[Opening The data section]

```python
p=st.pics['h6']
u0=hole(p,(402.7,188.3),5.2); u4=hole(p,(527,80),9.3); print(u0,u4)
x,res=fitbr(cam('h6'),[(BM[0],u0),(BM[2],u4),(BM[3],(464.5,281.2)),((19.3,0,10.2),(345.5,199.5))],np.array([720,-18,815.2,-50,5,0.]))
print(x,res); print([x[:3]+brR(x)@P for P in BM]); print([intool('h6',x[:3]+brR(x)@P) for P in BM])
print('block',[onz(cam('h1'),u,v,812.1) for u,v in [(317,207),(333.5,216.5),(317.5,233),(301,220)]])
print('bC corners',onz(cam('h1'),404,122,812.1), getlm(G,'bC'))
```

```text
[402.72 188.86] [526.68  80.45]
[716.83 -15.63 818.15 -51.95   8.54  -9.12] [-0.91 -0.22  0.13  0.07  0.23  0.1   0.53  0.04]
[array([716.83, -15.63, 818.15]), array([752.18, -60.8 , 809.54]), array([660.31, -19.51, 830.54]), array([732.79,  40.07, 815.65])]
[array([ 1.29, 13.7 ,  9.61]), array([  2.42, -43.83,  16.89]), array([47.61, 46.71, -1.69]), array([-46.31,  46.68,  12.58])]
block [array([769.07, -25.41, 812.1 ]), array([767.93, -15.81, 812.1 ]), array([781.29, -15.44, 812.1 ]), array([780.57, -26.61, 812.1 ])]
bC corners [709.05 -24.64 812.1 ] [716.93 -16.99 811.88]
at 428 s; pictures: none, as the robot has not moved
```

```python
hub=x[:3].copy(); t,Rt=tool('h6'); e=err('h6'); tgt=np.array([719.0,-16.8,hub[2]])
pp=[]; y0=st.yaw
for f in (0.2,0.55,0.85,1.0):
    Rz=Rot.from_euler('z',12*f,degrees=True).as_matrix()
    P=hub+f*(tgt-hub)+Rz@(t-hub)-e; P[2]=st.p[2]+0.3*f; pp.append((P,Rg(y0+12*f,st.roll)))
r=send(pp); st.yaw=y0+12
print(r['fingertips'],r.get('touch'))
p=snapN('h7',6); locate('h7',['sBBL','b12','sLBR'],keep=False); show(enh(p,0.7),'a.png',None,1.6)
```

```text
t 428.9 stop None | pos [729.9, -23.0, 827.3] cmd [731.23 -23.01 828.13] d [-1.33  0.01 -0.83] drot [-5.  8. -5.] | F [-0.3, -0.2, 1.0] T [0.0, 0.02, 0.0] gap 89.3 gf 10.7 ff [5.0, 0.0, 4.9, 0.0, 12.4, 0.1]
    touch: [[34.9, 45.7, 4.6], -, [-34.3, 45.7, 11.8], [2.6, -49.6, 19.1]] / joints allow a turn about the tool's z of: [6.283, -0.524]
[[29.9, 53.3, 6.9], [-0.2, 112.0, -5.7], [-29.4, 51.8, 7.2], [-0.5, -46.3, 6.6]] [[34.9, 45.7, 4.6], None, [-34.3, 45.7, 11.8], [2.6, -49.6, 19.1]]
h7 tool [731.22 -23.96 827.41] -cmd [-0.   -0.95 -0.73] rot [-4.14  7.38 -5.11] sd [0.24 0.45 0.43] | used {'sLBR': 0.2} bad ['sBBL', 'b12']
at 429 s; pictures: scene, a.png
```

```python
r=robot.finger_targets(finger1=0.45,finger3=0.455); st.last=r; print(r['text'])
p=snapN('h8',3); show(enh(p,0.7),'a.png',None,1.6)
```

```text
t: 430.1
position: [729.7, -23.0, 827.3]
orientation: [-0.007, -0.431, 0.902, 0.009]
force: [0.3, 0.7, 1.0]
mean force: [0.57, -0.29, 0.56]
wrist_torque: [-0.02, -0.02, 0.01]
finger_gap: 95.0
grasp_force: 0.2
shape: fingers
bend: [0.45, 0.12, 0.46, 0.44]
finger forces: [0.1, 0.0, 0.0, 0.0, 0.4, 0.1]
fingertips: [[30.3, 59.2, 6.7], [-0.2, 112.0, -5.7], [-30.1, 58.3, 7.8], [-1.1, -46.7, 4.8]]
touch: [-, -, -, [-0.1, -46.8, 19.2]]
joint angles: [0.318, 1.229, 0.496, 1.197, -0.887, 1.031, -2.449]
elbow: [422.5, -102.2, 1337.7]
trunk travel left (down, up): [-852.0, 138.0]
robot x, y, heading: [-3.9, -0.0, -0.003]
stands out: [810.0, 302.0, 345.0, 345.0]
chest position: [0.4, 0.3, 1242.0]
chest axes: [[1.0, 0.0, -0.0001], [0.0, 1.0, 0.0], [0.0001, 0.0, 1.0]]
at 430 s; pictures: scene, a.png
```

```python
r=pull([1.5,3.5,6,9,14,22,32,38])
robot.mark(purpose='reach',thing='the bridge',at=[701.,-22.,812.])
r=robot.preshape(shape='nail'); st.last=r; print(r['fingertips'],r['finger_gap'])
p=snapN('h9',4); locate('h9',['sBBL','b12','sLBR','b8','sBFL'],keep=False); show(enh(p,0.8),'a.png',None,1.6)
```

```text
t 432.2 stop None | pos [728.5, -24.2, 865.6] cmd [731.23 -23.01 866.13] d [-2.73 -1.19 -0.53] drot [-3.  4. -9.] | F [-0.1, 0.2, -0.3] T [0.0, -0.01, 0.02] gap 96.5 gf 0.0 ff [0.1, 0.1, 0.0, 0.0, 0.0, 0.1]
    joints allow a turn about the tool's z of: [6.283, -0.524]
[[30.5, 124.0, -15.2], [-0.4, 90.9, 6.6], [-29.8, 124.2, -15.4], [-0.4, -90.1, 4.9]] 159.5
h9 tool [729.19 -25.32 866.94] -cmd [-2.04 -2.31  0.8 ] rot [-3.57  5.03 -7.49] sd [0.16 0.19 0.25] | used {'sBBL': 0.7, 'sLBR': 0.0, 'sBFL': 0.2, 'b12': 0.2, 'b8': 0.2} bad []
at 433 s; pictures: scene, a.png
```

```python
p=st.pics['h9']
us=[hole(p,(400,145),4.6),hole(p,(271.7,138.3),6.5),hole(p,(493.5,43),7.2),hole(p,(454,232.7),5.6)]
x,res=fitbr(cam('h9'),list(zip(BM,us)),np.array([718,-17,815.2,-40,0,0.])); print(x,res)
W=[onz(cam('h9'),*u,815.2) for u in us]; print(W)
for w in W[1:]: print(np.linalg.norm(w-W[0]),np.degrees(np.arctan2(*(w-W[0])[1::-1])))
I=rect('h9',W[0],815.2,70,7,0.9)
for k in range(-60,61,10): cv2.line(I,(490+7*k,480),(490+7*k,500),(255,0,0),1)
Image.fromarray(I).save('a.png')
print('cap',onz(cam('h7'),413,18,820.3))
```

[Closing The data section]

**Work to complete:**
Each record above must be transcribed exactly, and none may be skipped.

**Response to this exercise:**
```python
p=st.pics['h6']
u0=hole(p,(402.7,188.3),5.2); u4=hole(p,(527,80),9.3); print(u0,u4)
x,res=fitbr(cam('h6'),[(BM[0],u0),(BM[2],u4),(BM[3],(464.5,281.2)),((19.3,0,10.2),(345.5,199.5))],np.array([720,-18,815.2,-50,5,0.]))
print(x,res); print([x[:3]+brR(x)@P for P in BM]); print([intool('h6',x[:3]+brR(x)@P) for P in BM])
print('block',[onz(cam('h1'),u,v,812.1) for u,v in [(317,207),(333.5,216.5),(317.5,233),(301,220)]])
print('bC corners',onz(cam('h1'),404,122,812.1), getlm(G,'bC'))
```

```text
[402.72 188.86] [526.68  80.45]
[716.83 -15.63 818.15 -51.95   8.54  -9.12] [-0.91 -0.22  0.13  0.07  0.23  0.1   0.53  0.04]
[array([716.83, -15.63, 818.15]), array([752.18, -60.8 , 809.54]), array([660.31, -19.51, 830.54]), array([732.79,  40.07, 815.65])]
[array([ 1.29, 13.7 ,  9.61]), array([  2.42, -43.83,  16.89]), array([47.61, 46.71, -1.69]), array([-46.31,  46.68,  12.58])]
block [array([769.07, -25.41, 812.1 ]), array([767.93, -15.81, 812.1 ]), array([781.29, -15.44, 812.1 ]), array([780.57, -26.61, 812.1 ])]
bC corners [709.05 -24.64 812.1 ] [716.93 -16.99 811.88]
at 428 s; pictures: none, as the robot has not moved
```

```python
hub=x[:3].copy(); t,Rt=tool('h6'); e=err('h6'); tgt=np.array([719.0,-16.8,hub[2]])
pp=[]; y0=st.yaw
for f in (0.2,0.55,0.85,1.0):
    Rz=Rot.from_euler('z',12*f,degrees=True).as_matrix()
    P=hub+f*(tgt-hub)+Rz@(t-hub)-e; P[2]=st.p[2]+0.3*f; pp.append((P,Rg(y0+12*f,st.roll)))
r=send(pp); st.yaw=y0+12
print(r['fingertips'],r.get('touch'))
p=snapN('h7',6); locate('h7',['sBBL','b12','sLBR'],keep=False); show(enh(p,0.7),'a.png',None,1.6)
```

```text
t 428.9 stop None | pos [729.9, -23.0, 827.3] cmd [731.23 -23.01 828.13] d [-1.33  0.01 -0.83] drot [-5.  8. -5.] | F [-0.3, -0.2, 1.0] T [0.0, 0.02, 0.0] gap 89.3 gf 10.7 ff [5.0, 0.0, 4.9, 0.0, 12.4, 0.1]
    touch: [[34.9, 45.7, 4.6], -, [-34.3, 45.7, 11.8], [2.6, -49.6, 19.1]] / joints allow a turn about the tool's z of: [6.283, -0.524]
[[29.9, 53.3, 6.9], [-0.2, 112.0, -5.7], [-29.4, 51.8, 7.2], [-0.5, -46.3, 6.6]] [[34.9, 45.7, 4.6], None, [-34.3, 45.7, 11.8], [2.6, -49.6, 19.1]]
h7 tool [731.22 -23.96 827.41] -cmd [-0.   -0.95 -0.73] rot [-4.14  7.38 -5.11] sd [0.24 0.45 0.43] | used {'sLBR': 0.2} bad ['sBBL', 'b12']
at 429 s; pictures: scene, a.png
```

```python
r=robot.finger_targets(finger1=0.45,finger3=0.455); st.last=r; print(r['text'])
p=snapN('h8',3); show(enh(p,0.7),'a.png',None,1.6)
```

```text
t: 430.1
position: [729.7, -23.0, 827.3]
orientation: [-0.007, -0.431, 0.902, 0.009]
force: [0.3, 0.7, 1.0]
mean force: [0.57, -0.29, 0.56]
wrist_torque: [-0.02, -0.02, 0.01]
finger_gap: 95.0
grasp_force: 0.2
shape: fingers
bend: [0.45, 0.12, 0.46, 0.44]
finger forces: [0.1, 0.0, 0.0, 0.0, 0.4, 0.1]
fingertips: [[30.3, 59.2, 6.7], [-0.2, 112.0, -5.7], [-30.1, 58.3, 7.8], [-1.1, -46.7, 4.8]]
touch: [-, -, -, [-0.1, -46.8, 19.2]]
joint angles: [0.318, 1.229, 0.496, 1.197, -0.887, 1.031, -2.449]
elbow: [422.5, -102.2, 1337.7]
trunk travel left (down, up): [-852.0, 138.0]
robot x, y, heading: [-3.9, -0.0, -0.003]
stands out: [810.0, 302.0, 345.0, 345.0]
chest position: [0.4, 0.3, 1242.0]
chest axes: [[1.0, 0.0, -0.0001], [0.0, 1.0, 0.0], [0.0001, 0.0, 1.0]]
at 430 s; pictures: scene, a.png
```

```python
r=pull([1.5,3.5,6,9,14,22,32,38])
robot.mark(purpose='reach',thing='the bridge',at=[701.,-22.,812.])
r=robot.preshape(shape='nail'); st.last=r; print(r['fingertips'],r['finger_gap'])
p=snapN('h9',4); locate('h9',['sBBL','b12','sLBR','b8','sBFL'],keep=False); show(enh(p,0.8),'a.png',None,1.6)
```

```text
t 432.2 stop None | pos [728.5, -24.2, 865.6] cmd [731.23 -23.01 866.13] d [-2.73 -1.19 -0.53] drot [-3.  4. -9.] | F [-0.1, 0.2, -0.3] T [0.0, -0.01, 0.02] gap 96.5 gf 0.0 ff [0.1, 0.1, 0.0, 0.0, 0.0, 0.1]
    joints allow a turn about the tool's z of: [6.283, -0.524]
[[30.5, 124.0, -15.2], [-0.4, 90.9, 6.6], [-29.8, 124.2, -15.4], [-0.4, -90.1, 4.9]] 159.5
h9 tool [729.19 -25.32 866.94] -cmd [-2.04 -2.31  0.8 ] rot [-3.57  5.03 -7.49] sd [0.16 0.19 0.25] | used {'sBBL': 0.7, 'sLBR': 0.0, 'sBFL': 0.2, 'b12': 0.2, 'b8': 0.2} bad []
at 433 s; pictures: scene, a.png
```

```python
p=st.pics['h9']
us=[hole(p,(400,145),4.6),hole(p,(271.7,138.3),6.5),hole(p,(493.5,43),7.2),hole(p,(454,232.7),5.6)]
x,res=fitbr(cam('h9'),list(zip(BM,us)),np.array([718,-17,815.2,-40,0,0.])); print(x,res)
W=[onz(cam('h9'),*u,815.2) for u in us]; print(W)
for w in W[1:]: print(np.linalg.norm(w-W[0]),np.degrees(np.arctan2(*(w-W[0])[1::-1])))
I=rect('h9',W[0],815.2,70,7,0.9)
for k in range(-60,61,10): cv2.line(I,(490+7*k,480),(490+7*k,500),(255,0,0),1)
Image.fromarray(I).save('a.png')
print('cap',onz(cam('h7'),413,18,820.3))
```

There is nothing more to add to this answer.